3 Ways to Bring Value to Healthcare Benefits
There are times in everyone’s life when you hit the proverbial wall—a moment when being direct is your only option. This is one of those times.
About a year ago, I provided an overview in my Human Resource ExecutiveÒcolumn of value-based healthcare and value-based insurance design, along with a rationale and practical steps to help benefits leaders implement this approach in their healthcare design. I commonly use an educational approach when I’m introducing a less-understood topic but, to be honest, I secretly hope I inspire people to act on the shared information. (That’s probably unreasonable on my part.)
To be completely transparent, I’m actively involved with others in my home state to bring value-based healthcare to our residents. I’m also pleased to say we are making progress—especially when it comes to ongoing work by the state of Connecticut. But here’s the thing. Our efforts are taking too long—and the same can be said about similar initiatives across the U.S.
The linchpin to moving people to a value-based healthcare model is you, dear readers: human resource executives and benefits leaders. While some of you are definitely on board, we need more. According to a recently published Willis Towers Watson survey, 6 percent of employers said they directly negotiated with healthcare providers in 2017 for both quality and cost outcomes (the 1-2 punch needed to deliver value), while 22 percent of them indicated they planned to negotiate directly or would consider it in 2019. A good start, certainly, but for someone like me, this feels like too little. And here’s why.
In my private life, I coach and counsel people who are dealing with difficult diagnoses. This is not a formal arrangement, and I do not dispense medical advice. This volunteer work developed on its own when people who’d either heard me speak about healthcare or read my writings asked if I could walk a relative or friend through how to read research and advocate for themselves. At any given time, I’m in contact with two to four people in active treatment. All of them are working-age adults who are juggling job demands, family and their health.
A few days ago, a woman I’ve worked with for the last year shared new information that rocked me to my core. She was diagnosed with rheumatoid arthritis. At first blush, this may seem sad but hardly earth-shattering news—further evidence that life is almost never what it appears to be on the surface.
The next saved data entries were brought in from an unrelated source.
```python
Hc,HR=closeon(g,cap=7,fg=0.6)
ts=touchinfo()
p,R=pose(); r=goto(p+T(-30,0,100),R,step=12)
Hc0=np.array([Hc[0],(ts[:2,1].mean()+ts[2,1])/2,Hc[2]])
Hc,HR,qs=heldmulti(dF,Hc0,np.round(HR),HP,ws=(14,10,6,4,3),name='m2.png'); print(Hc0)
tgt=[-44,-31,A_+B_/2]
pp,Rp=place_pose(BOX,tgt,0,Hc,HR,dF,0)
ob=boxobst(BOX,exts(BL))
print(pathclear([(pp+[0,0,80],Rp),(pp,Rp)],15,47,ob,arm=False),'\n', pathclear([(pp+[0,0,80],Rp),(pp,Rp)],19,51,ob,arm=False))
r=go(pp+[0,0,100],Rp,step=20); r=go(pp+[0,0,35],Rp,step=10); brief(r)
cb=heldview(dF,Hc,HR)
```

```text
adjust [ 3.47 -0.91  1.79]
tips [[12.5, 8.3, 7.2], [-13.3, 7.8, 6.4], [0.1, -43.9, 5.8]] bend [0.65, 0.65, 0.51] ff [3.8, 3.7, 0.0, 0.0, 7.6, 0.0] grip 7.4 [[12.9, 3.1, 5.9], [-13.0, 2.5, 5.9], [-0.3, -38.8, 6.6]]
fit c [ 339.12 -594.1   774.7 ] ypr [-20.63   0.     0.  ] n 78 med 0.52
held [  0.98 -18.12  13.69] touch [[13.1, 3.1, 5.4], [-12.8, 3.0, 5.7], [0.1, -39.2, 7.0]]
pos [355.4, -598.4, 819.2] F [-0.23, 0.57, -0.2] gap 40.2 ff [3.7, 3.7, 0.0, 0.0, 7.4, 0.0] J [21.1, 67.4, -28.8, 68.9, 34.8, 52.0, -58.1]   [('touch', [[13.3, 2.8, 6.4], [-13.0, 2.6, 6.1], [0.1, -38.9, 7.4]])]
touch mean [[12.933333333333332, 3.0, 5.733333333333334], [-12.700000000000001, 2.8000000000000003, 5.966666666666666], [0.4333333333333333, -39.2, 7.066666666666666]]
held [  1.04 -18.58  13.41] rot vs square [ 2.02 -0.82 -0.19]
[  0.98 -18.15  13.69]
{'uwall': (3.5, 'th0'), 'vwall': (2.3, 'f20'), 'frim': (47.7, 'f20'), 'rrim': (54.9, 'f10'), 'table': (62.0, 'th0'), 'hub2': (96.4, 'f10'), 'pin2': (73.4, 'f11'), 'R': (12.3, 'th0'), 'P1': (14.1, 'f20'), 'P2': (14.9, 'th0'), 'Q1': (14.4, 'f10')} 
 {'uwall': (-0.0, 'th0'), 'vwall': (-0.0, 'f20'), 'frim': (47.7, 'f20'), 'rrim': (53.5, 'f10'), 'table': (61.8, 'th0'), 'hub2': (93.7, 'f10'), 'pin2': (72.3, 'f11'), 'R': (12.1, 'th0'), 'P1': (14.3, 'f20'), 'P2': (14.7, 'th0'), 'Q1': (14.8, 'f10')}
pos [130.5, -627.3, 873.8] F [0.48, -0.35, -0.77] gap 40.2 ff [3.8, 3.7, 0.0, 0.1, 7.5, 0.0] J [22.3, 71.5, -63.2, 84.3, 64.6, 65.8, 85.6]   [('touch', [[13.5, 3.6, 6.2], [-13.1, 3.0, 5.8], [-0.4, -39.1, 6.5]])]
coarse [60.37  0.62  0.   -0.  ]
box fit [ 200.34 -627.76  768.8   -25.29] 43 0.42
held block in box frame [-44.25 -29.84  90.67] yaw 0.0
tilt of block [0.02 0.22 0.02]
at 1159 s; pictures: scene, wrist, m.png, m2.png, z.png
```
Almost 10 years ago, when Cynthia (the person’s name is changed for privacy reasons) was approximately 40, she saw an orthopedist for bilateral foot pain that was so severe she stopped running, hiking and taking long walks. In order to fall asleep at night, she iced her feet before bed.
Unfortunately, the physician dismissed Cynthia and her reports of pain—something that happens to women more frequently than men. Since that visit, she consulted eight other physicians over seven years with her continued foot complaints and new symptoms of elbow pain and hand numbness.
Last year, Cynthia felt something odd in her breast. Her gut feeling told her this wasn’t a benign cyst and she was right. Cynthia had stage three triple-negative breast cancer, an aggressive form of cancer that affects approximately 20 percent of breast-cancer patients and has the lowest survival rate.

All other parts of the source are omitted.